それはそれでよかったのだが、これだけでは、ローターとは何か、またローターが自動巻き腕時計にどうやって動力を与えているのかを、私の心に永遠に刻みつけるものにはならなかっただろう。そして、とても単純なことなのだが、レーさんは私たちに対して横を向いて歩き、自分の腕が前後に動くことを示した。さらに、時計のムーブメントのなかのローターが強調されているホワイトボードに注意を向けさせ、「ほら、このローターは私が歩くと前後に揺れるのよ」といった趣旨のことを言ったのだ。ここで私は、動く腕と、ローター、時計が関連しているのを理解したのである。私は確かに、以前から“体の動きによって動くローターが時計にある”とは聞かされていたが、あの日の朝まで実感は湧かなかった。その理由は誰にもわからないだろう。
4. (上述のように)腕時計にまつわる事実と真実は、私の心がそれを受け入れる準備ができたときに、すぐにでも吸収することができると学んだ。
この一例として、ローターを挙げた次第だ。そして今日、私はタグ・ホイヤーについて、その一部が人名(スイスの時計職人であるエドワード・ホイヤー。1840-1892)であり、また一部がテクニーク・ダバンギャルド(Techniques
d'Avant-Garde)の頭文字であることを、本当に吸収する心の準備ができたようだ。私はタグ・ホイヤーの時計よりアバンギャルド(前衛的)ではないものを思いつかなかったが、私がすべてを知っているわけではないことはもうはっきりしていると思うので、トニーに対して(その方がよさそうだ)、タグ・ホイヤーの時計よりアバンギャルドではないものを思いつくかどうか聞いてみることにした。すると彼は「たくさんあるよ」と答えたのだった。
5. 知れば知るほど、知らないことがいかに多いかを知ることができると学んだ。
2022年はたくさんのことを学んだにもかかわらず、12月から2023年の1月になっても、マスターに近づくどころか、“私は腕時計を知っている”というある種の自信さえ感じられない。今ではその仕組み、ブランド、歴史について、より深く知ることができている。しかし正直なところ、ここで“腕時計”という言葉を自分自身に向けて口にすると、戸惑いと少々のパニックを感じるだけなのだ。
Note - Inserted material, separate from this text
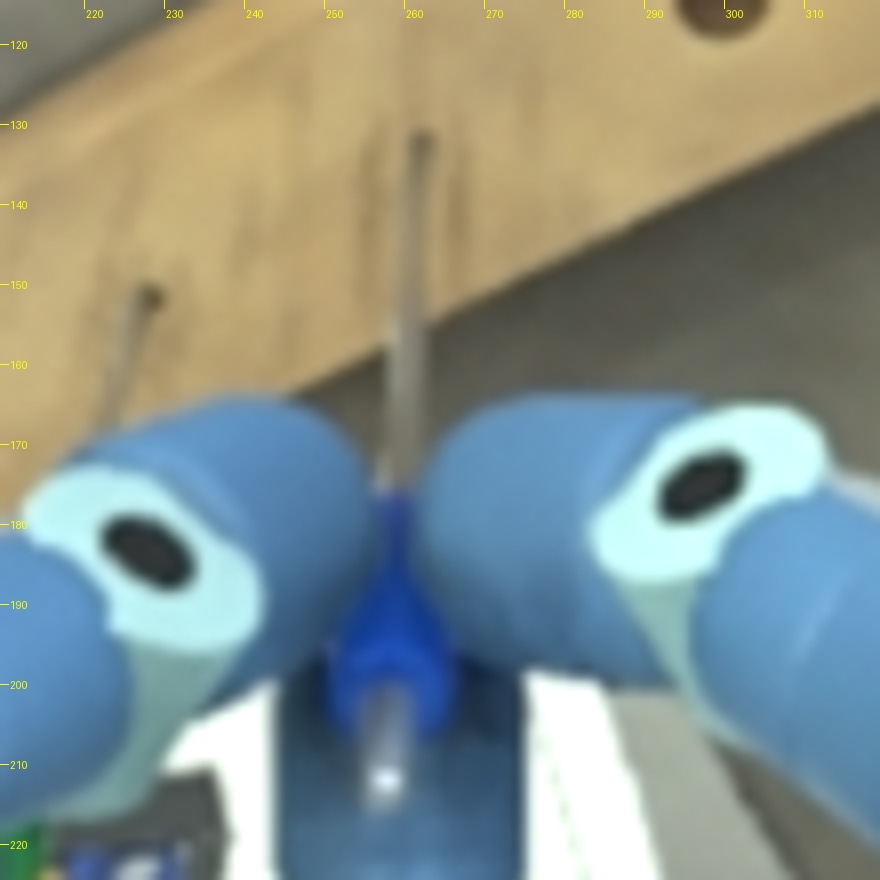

知らないことをどうやって学べばいいのだろう? 知っていることをどうしたら覚えられるのだろう? どうして例えば、クリスチャン・ホイヘンス(Christiaan Huygens)のつづりを忘れてしまうのだろう?
6. ブルガリの発音「ブールガーリー(BOOL-gar-ee)」を覚えた。
Four+One企画でインタビューしたクリステン・シャーリー(Kristen Shirley)さん、私のために、1度も笑わずに3回も繰り返し発音してくださりありがとうございました。
“ブルガリ”ではなく“ブールガーリー”と発音せよ。
7. 時計会社は大きなラグジュアリー企業の傘下に入っているため、ブランドは個別のブランドではなく、むしろブランドの集合体になっていることを学んだ。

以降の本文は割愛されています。